Best practices for new state EPR programs

The Product Stewardship Institute has released a new seven-page document that serves as a primer for governments looking to enact extended producer responsibility programs for electronics.

Currently 23 U.S. states have some form of EPR for electronics, covering a range of different products and measuring the effectiveness of the EPR programs in several different ways. PSI is looking for a way to educate state governments on what works and what doesn’t in this patchwork quilt of laws and legislation through the new ‘best practices’ document.

“EPR laws for electronics have boosted the recycling of scrap electronics, recovered precious materials that were being wasted, and created thou-sands of recycling jobs while saving governments millions of dollars. Each law is different, however, and some laws have resulted in higher recycling rates and more efficient collection and recycling infrastructure,” according to the document.
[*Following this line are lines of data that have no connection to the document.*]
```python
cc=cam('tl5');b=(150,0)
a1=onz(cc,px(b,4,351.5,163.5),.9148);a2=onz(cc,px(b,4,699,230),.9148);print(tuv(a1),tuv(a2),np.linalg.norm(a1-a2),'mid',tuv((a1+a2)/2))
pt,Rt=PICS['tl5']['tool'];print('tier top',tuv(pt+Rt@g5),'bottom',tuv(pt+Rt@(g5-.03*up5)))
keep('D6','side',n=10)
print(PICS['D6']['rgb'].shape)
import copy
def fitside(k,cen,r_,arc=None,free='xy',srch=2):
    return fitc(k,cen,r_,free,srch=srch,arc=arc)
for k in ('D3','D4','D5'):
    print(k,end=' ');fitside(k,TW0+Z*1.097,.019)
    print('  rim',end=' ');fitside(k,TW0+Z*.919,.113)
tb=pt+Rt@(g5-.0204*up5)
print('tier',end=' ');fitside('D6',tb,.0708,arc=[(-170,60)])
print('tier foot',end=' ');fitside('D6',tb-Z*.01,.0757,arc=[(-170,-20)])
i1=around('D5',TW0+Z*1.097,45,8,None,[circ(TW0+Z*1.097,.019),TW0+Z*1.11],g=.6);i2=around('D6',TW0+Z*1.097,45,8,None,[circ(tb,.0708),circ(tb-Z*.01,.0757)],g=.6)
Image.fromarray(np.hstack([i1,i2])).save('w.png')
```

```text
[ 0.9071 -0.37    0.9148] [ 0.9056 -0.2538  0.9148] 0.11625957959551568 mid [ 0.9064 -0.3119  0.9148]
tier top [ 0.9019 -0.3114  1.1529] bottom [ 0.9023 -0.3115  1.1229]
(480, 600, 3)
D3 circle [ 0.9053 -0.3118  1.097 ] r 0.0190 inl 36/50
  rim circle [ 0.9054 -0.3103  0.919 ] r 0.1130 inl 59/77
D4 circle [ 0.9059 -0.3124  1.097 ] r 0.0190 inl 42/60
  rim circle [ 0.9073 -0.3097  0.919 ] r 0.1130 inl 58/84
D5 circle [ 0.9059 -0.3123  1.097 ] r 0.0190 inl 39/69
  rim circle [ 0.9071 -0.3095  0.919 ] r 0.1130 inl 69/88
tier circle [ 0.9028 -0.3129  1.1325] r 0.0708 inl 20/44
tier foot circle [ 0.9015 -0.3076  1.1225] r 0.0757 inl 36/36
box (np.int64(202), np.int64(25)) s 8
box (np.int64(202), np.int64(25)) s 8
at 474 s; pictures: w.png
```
PSI lays out a primer of sorts for new EPR programs, discussing the pros and cons of opting for a program that has, for example, a limited number of covered electronic devices compared to one that accepts a broader range of products.

The document also gives tips on how to best fund a program and how to confront certain challenges, such as developing a list of manufacturers who sell products within the state who would have EPR obligations and responsibilities under the new law.

PSI also discusses the need to use responsible, ethical recyclers such as those who have obtained the Responsible Recycling standard, when crafting state laws.